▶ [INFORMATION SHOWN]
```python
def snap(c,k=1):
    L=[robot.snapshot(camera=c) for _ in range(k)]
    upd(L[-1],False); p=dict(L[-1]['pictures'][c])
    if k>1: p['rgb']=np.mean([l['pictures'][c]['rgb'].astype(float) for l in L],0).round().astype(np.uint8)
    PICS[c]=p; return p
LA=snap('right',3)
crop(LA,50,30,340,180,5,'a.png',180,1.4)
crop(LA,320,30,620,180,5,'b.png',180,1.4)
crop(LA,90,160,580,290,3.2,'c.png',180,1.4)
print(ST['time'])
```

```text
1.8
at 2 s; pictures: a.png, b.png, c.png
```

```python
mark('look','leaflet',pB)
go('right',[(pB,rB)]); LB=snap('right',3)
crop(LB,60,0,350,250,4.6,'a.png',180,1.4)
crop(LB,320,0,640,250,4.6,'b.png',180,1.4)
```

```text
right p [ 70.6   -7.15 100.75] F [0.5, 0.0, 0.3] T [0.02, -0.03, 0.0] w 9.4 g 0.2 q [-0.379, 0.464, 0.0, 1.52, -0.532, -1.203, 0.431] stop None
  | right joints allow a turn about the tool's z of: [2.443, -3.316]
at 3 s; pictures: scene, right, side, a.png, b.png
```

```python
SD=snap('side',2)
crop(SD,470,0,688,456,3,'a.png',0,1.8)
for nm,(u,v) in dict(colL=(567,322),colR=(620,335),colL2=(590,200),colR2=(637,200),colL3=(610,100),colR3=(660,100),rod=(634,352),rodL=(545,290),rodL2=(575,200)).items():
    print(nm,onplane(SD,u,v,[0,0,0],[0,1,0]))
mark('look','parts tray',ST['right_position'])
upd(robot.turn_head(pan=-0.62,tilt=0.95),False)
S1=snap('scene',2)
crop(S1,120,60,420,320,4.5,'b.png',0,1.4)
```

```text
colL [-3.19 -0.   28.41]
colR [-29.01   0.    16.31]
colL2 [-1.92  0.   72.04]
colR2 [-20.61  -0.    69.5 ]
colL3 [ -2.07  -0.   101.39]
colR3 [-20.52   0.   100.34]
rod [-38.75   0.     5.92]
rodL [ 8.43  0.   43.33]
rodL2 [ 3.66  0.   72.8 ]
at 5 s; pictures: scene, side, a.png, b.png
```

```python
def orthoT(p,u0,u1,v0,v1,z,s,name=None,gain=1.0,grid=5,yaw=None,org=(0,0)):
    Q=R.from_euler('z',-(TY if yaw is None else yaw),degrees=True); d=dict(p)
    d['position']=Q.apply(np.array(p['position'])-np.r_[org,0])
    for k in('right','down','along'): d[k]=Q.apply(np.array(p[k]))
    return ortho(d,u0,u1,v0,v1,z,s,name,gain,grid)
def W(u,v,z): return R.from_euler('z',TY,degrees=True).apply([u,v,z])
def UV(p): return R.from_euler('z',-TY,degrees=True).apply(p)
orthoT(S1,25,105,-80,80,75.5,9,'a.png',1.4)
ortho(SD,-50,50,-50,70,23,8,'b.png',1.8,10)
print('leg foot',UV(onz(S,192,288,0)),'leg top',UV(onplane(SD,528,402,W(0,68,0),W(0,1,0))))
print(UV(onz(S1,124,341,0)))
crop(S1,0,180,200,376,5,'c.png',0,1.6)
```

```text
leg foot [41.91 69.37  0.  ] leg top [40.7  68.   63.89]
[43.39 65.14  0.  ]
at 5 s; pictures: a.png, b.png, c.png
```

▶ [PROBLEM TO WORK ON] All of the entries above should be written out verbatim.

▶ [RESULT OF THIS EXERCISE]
```python
def snap(c,k=1):
    L=[robot.snapshot(camera=c) for _ in range(k)]
    upd(L[-1],False); p=dict(L[-1]['pictures'][c])
    if k>1: p['rgb']=np.mean([l['pictures'][c]['rgb'].astype(float) for l in L],0).round().astype(np.uint8)
    PICS[c]=p; return p
LA=snap('right',3)
crop(LA,50,30,340,180,5,'a.png',180,1.4)
crop(LA,320,30,620,180,5,'b.png',180,1.4)
crop(LA,90,160,580,290,3.2,'c.png',180,1.4)
print(ST['time'])
```

```text
1.8
at 2 s; pictures: a.png, b.png, c.png
```

```python
mark('look','leaflet',pB)
go('right',[(pB,rB)]); LB=snap('right',3)
crop(LB,60,0,350,250,4.6,'a.png',180,1.4)
crop(LB,320,0,640,250,4.6,'b.png',180,1.4)
```

```text
right p [ 70.6   -7.15 100.75] F [0.5, 0.0, 0.3] T [0.02, -0.03, 0.0] w 9.4 g 0.2 q [-0.379, 0.464, 0.0, 1.52, -0.532, -1.203, 0.431] stop None
  | right joints allow a turn about the tool's z of: [2.443, -3.316]
at 3 s; pictures: scene, right, side, a.png, b.png
```

```python
SD=snap('side',2)
crop(SD,470,0,688,456,3,'a.png',0,1.8)
for nm,(u,v) in dict(colL=(567,322),colR=(620,335),colL2=(590,200),colR2=(637,200),colL3=(610,100),colR3=(660,100),rod=(634,352),rodL=(545,290),rodL2=(575,200)).items():
    print(nm,onplane(SD,u,v,[0,0,0],[0,1,0]))
mark('look','parts tray',ST['right_position'])
upd(robot.turn_head(pan=-0.62,tilt=0.95),False)
S1=snap('scene',2)
crop(S1,120,60,420,320,4.5,'b.png',0,1.4)
```

```text
colL [-3.19 -0.   28.41]
colR [-29.01   0.    16.31]
colL2 [-1.92  0.   72.04]
colR2 [-20.61  -0.    69.5 ]
colL3 [ -2.07  -0.   101.39]
colR3 [-20.52   0.   100.34]
rod [-38.75   0.     5.92]
rodL [ 8.43  0.   43.33]
rodL2 [ 3.66  0.   72.8 ]
at 5 s; pictures: scene, side, a.png, b.png
```

```python
def orthoT(p,u0,u1,v0,v1,z,s,name=None,gain=1.0,grid=5,yaw=None,org=(0,0)):
    Q=R.from_euler('z',-(TY if yaw is None else yaw),degrees=True); d=dict(p)
    d['position']=Q.apply(np.array(p['position'])-np.r_[org,0])
    for k in('right','down','along'): d[k]=Q.apply(np.array(p[k]))
    return ortho(d,u0,u1,v0,v1,z,s,name,gain,grid)
def W(u,v,z): return R.from_euler('z',TY,degrees=True).apply([u,v,z])
def UV(p): return R.from_euler('z',-TY,degrees=True).apply(p)
orthoT(S1,25,105,-80,80,75.5,9,'a.png',1.4)
ortho(SD,-50,50,-50,70,23,8,'b.png',1.8,10)
print('leg foot',UV(onz(S,192,288,0)),'leg top',UV(onplane(SD,528,402,W(0,68,0),W(0,1,0))))
print(UV(onz(S1,124,341,0)))
crop(S1,0,180,200,376,5,'c.png',0,1.6)
```

```text
leg foot [41.91 69.37  0.  ] leg top [40.7  68.   63.89]
[43.39 65.14  0.  ]
at 5 s; pictures: a.png, b.png, c.png
```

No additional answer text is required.